One from this Crowd exclaim’d, (whose lawless Will
Inur’d to Crimes, and exercis’d in Ill,
Taught his prepost’rous Joys from Pains to flow,
And never triumph’d, but in Scenes of Woe)
Go to thy Province in the Realms above,
Call’d by the Furies or the Will of Jove:
Or drawn by Magick Force or Mystick Spell,
Rise, and purge off the sooty Gloom of Hell.
Go, see the Sun, and whiten in his Beams,
Or haunt the flow’ry Fields and limpid Streams,
With Woes redoubled to return again,
When thy past pleasures shall enhance thy Pain.
Now by the Stygian Dog they bent their Way;
Stretch’d in his Den the dreadful Monster lay;
But lay not long, for startling at the Sound,
Head above Head he rises from the Ground.
from their close Folds his startling Serpents break,
And curlin horrid Circles round his Neck.

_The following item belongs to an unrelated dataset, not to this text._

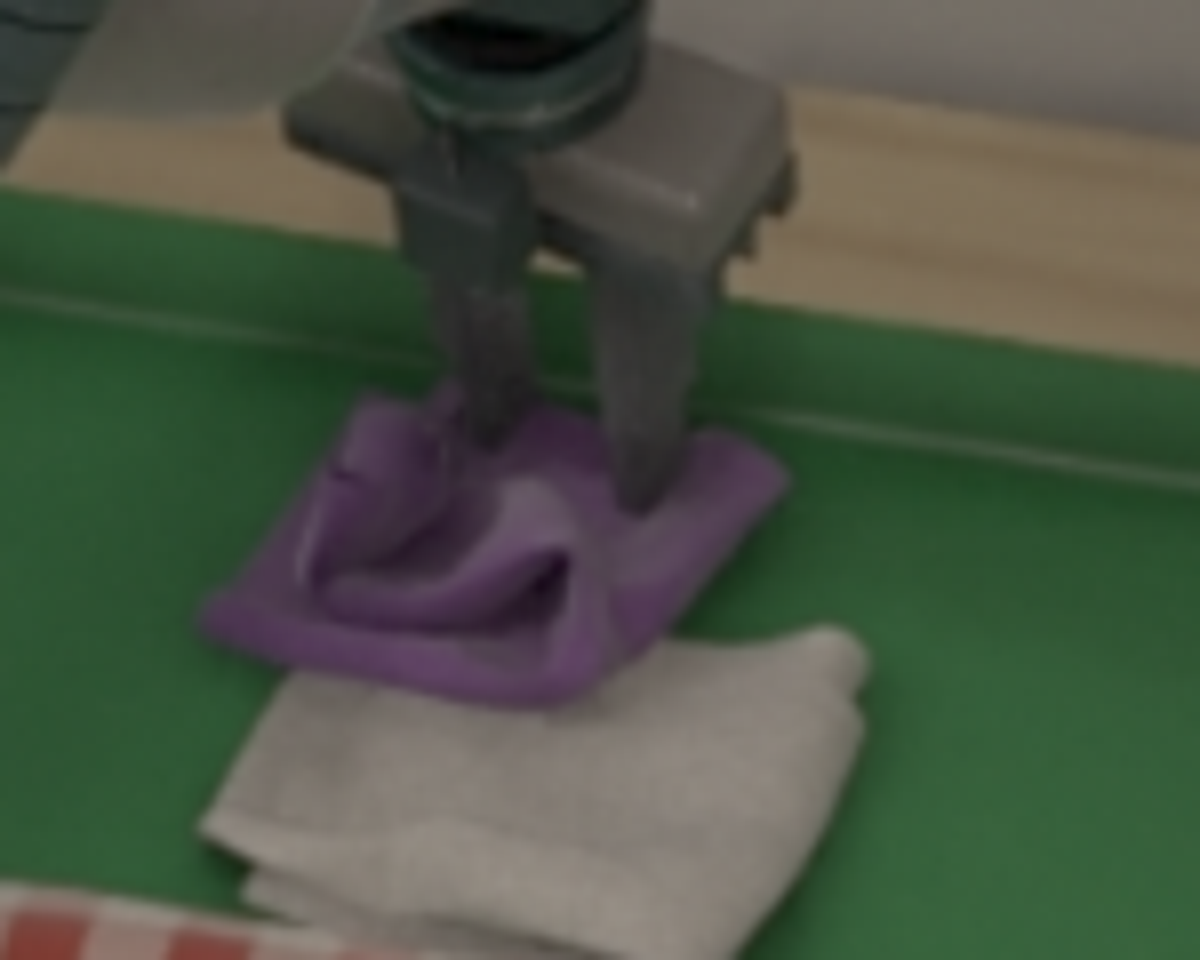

This saw the God, and stretching forth his Hand,
Lull’d the grim Monster with his potent Want
Thro’ his vast Bulk the gliding Slumbers creep,
And sent down all his glaring Eyes in Sleep.
There lies a Place in Greece well known to Fame,
Thro’ all her Realms, and Tænarus the Name,
Where from the Sea the Tops of Malea rise,
Beyond the Ken of Mortals, to the Skies:
Proud in his Height he calmly hears below
The distant Winds in hollow Murmurs blow.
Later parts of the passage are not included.